Amar Shaheed Jodha Singh Attaiya Thakur Dariyao Singh Medical College, Fatehpur
- Other names: Government Medical College, Fatehpur
- Type: Medical College and Hospital
- Established: 2021; 5 years ago
- Affiliations: Atal Bihari Vajpayee Medical University
- Principal: Dr. R. P. Singh
- Location: Fatehpur, Uttar Pradesh, India 25°59′03″N 80°45′32″E﻿ / ﻿25.9843°N 80.7589°E
- Campus: Rural;
- Website: asmcfatehpur.com

= Amar Shaheed Jodha Singh Attaiya Thakur Dariyao Singh Medical College, Fatehpur =

Education organization in Fatehpur, India

Amar Shaheed Jodha Singh Attaiya Thakur Dariyao Singh Medical College, Fatehpur, also known as Autonomous State Medical College, Fatehpur, is a full-fledged tertiary government Medical college and hospital.

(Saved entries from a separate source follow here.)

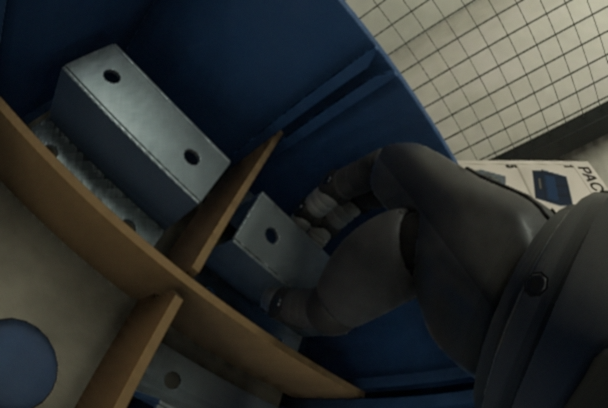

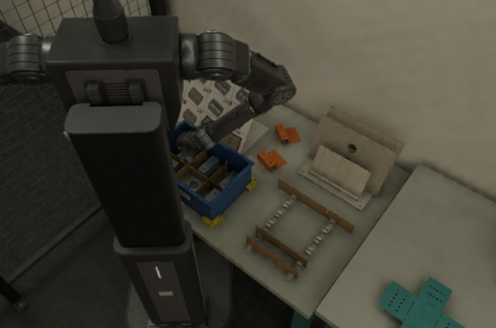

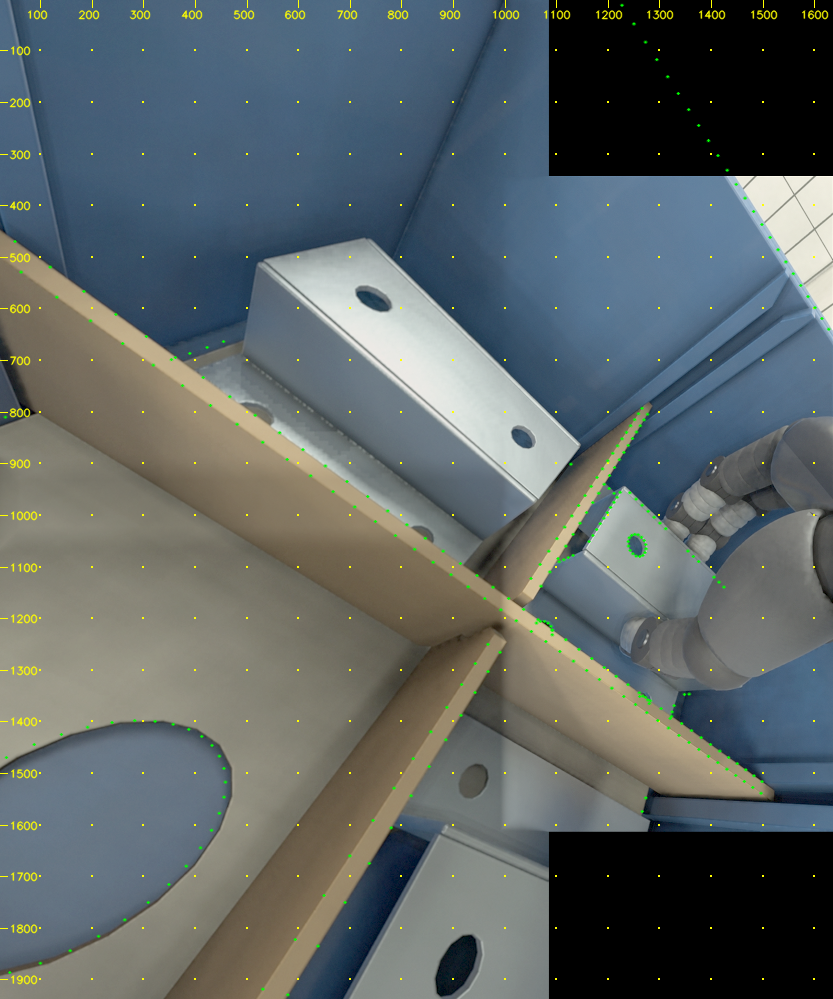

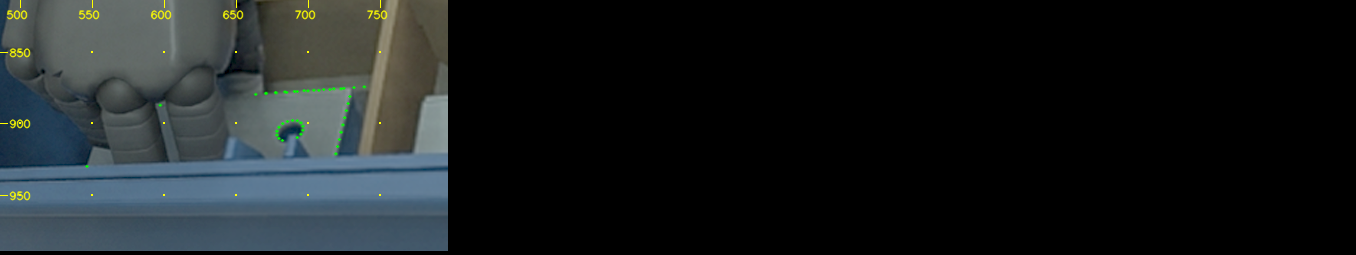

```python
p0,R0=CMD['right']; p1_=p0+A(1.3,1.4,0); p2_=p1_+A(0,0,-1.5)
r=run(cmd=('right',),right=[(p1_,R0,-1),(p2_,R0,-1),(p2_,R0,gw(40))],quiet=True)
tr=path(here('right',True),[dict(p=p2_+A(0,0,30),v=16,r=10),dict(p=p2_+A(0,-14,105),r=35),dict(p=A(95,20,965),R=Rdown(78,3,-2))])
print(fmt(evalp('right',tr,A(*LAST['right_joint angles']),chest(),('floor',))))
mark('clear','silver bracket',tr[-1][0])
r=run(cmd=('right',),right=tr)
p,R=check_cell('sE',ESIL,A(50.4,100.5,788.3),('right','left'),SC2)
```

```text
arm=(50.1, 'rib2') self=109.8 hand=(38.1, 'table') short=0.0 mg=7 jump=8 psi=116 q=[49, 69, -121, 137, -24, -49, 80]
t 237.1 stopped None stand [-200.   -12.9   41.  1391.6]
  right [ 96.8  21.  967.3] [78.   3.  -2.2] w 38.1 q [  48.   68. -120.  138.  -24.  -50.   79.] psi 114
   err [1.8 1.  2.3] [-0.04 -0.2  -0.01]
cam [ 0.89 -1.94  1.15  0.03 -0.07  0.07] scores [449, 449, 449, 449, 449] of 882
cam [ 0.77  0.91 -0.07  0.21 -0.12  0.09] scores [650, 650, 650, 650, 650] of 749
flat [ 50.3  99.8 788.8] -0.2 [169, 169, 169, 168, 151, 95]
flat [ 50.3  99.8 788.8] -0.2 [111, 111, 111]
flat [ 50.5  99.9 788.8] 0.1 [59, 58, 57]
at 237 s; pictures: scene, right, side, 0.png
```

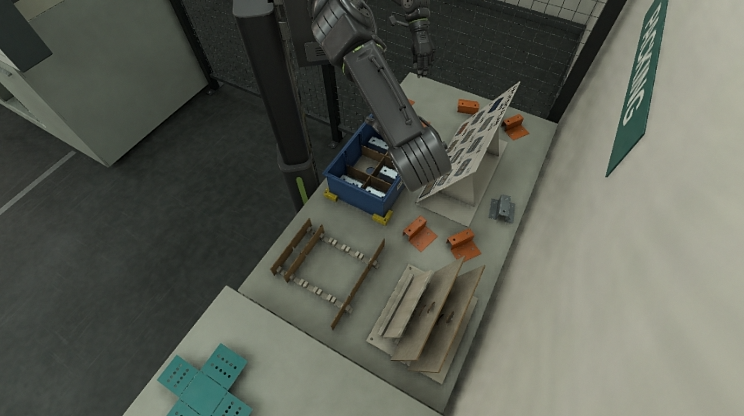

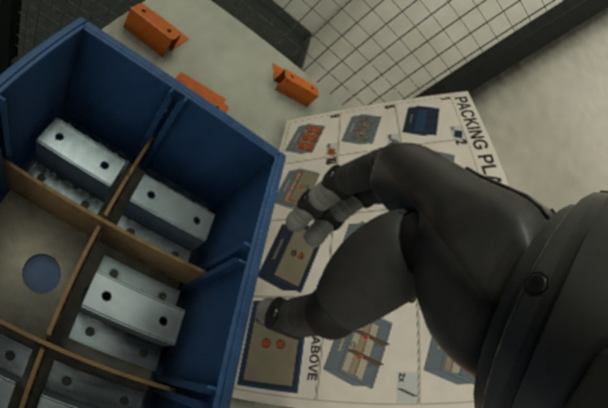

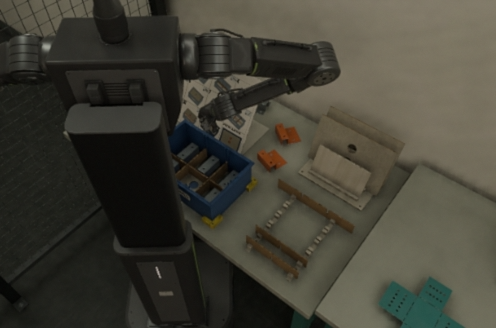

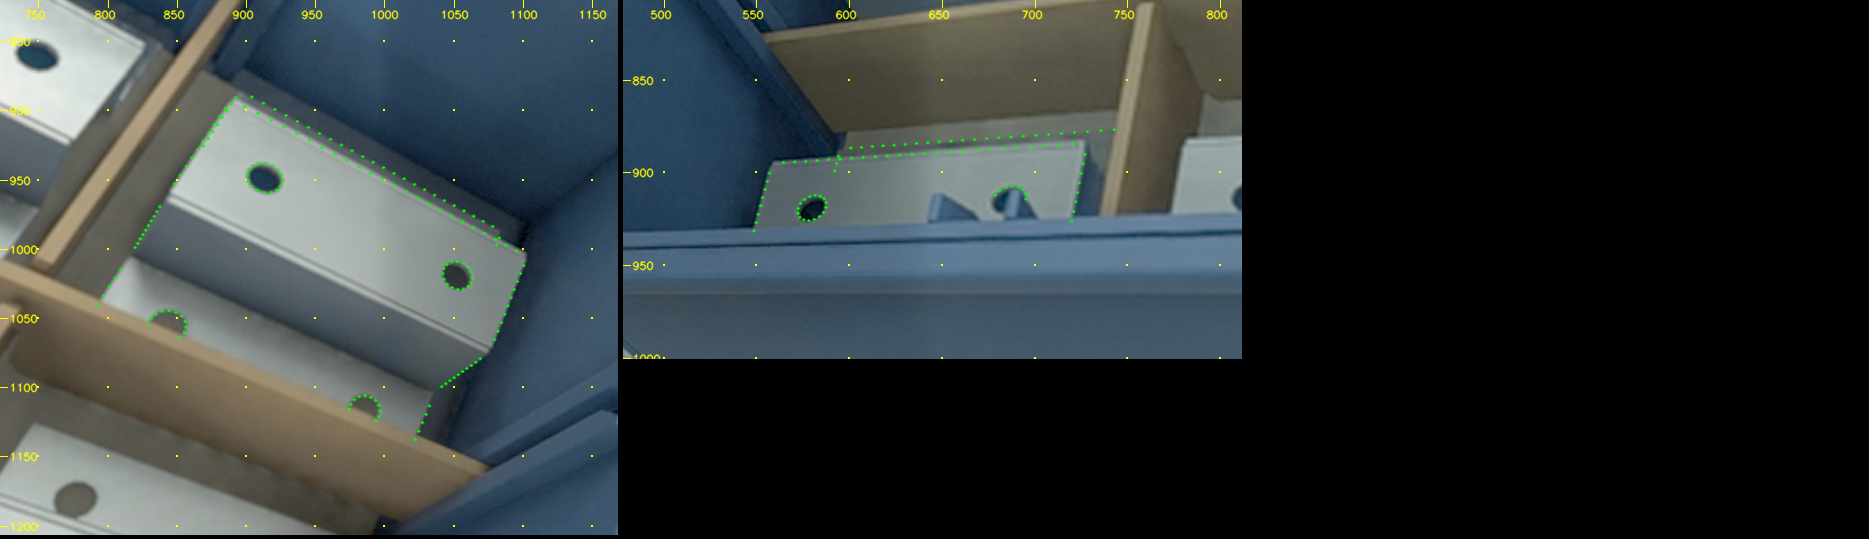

It is located at Fatehpur in Uttar Pradesh, India. The college imparts the degree of Bachelor of Medicine and Surgery (MBBS). The yearly undergraduate student intake is 100. It is Spread over approximately 19 acres area.

==Courses==
This medical college undertakes the education and training of 100 students in MBBS courses along with paramedical batches

==Affiliated==
The college is affiliated with Atal Bihari Vajpayee Medical University and is recognized by the National Medical Commission.